There were few family activated MET calls. This positive result may stem from family education, but the authors report that they had limited data on such education. The lack of a validated tool to capture chart review information is noted as a potential weakness since some non-clinical MET calls might not have been recorded in the chart. The authors also note that the observed levels of family activated MET calls are consistent with other literature.
The impact of improvement interventions often varies with context, but the large number of potential factors to consider requires that researchers focus on a limited set of contextual measures they believe may influence success and future adaptation and spread. In the second example given, Dixon-Woods et al assessed variation in results of the implementation of the central line bundle to reduce catheter-related bloodstream infections in English ICUs.1 While English units made improvements, the results were not as impressive as in the earlier US experience. The researchers point to the prior experiences of staff in the English ICUs in several infection control campaigns, as contributing to this difference. Many English clinicians viewed the new programme as redundant, believing this was a problem already solved. The research team also notes that some of the English ICUs did not have an organisational culture that supported consistent implementation of the required changes.

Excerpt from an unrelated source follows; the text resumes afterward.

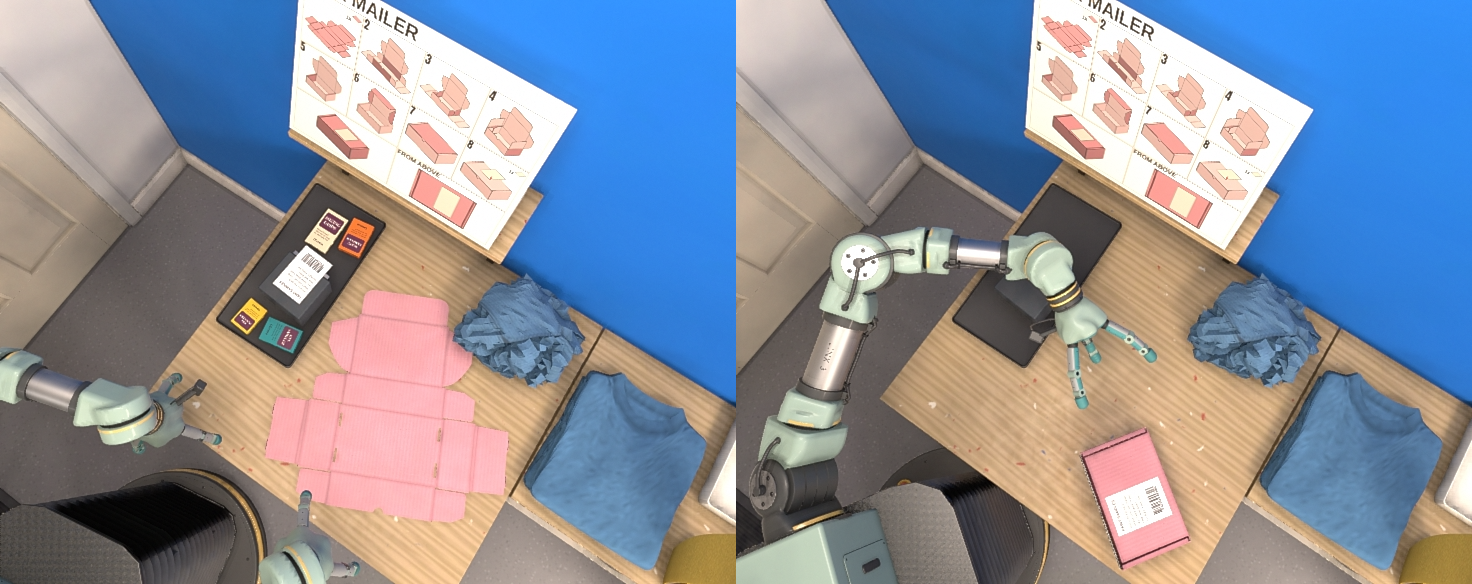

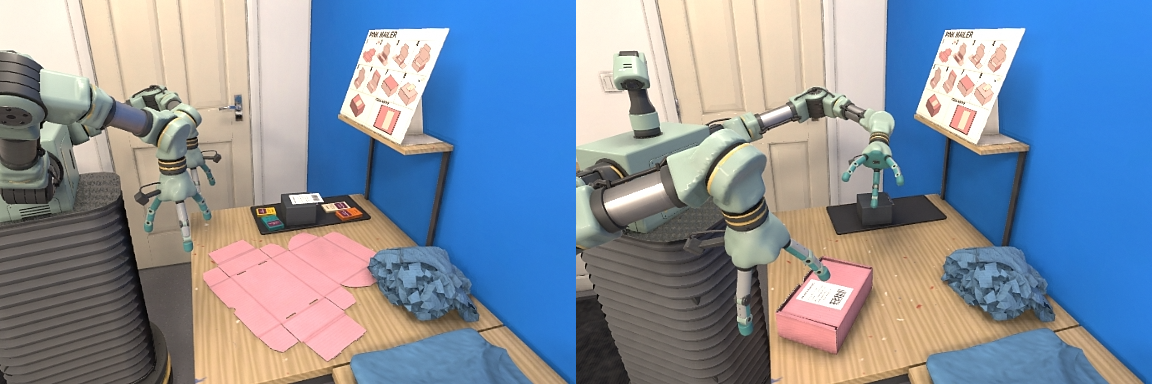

Dixon-Woods et al relied on quantitative data on clinical outcomes as well as observation and qualitative interviews with staff. However, as they report, their study had several limitations. Their visits to the units were not longitudinal, so changes could have been made in some units after the researchers’ observations. They did not carry out systematic audits of culture and practices that might have revealed additional information, nor did they assess the impact of local factors including the size of the unit, the number of doctors and nurses, and other factors that might have affected the capability of the unit to implement new practices. Moreover, while the study included controls, there was considerable public and professional interest in these issues, which may have influenced performance and reduced the relative impact of the intervention. The authors’ report1 of the context and limitations is crucial to assist the reader in assessing their results, and in identifying factors that might influence results of similar interventions elsewhere.
Examples
Example 1
Our study had several limitations. Our study of family MET activations compared performance with our historical controls, and we were unable to adjust for secular trends or unmeasured confounders. Our improvement team included leaders of our MET committee and patient safety, and we are not aware of any ongoing improvement work or systems change that might have affected family MET calls. We performed our interventions in a large tertiary care children’s hospital with a history of improvement in patient safety and patient-centred and family-centred care.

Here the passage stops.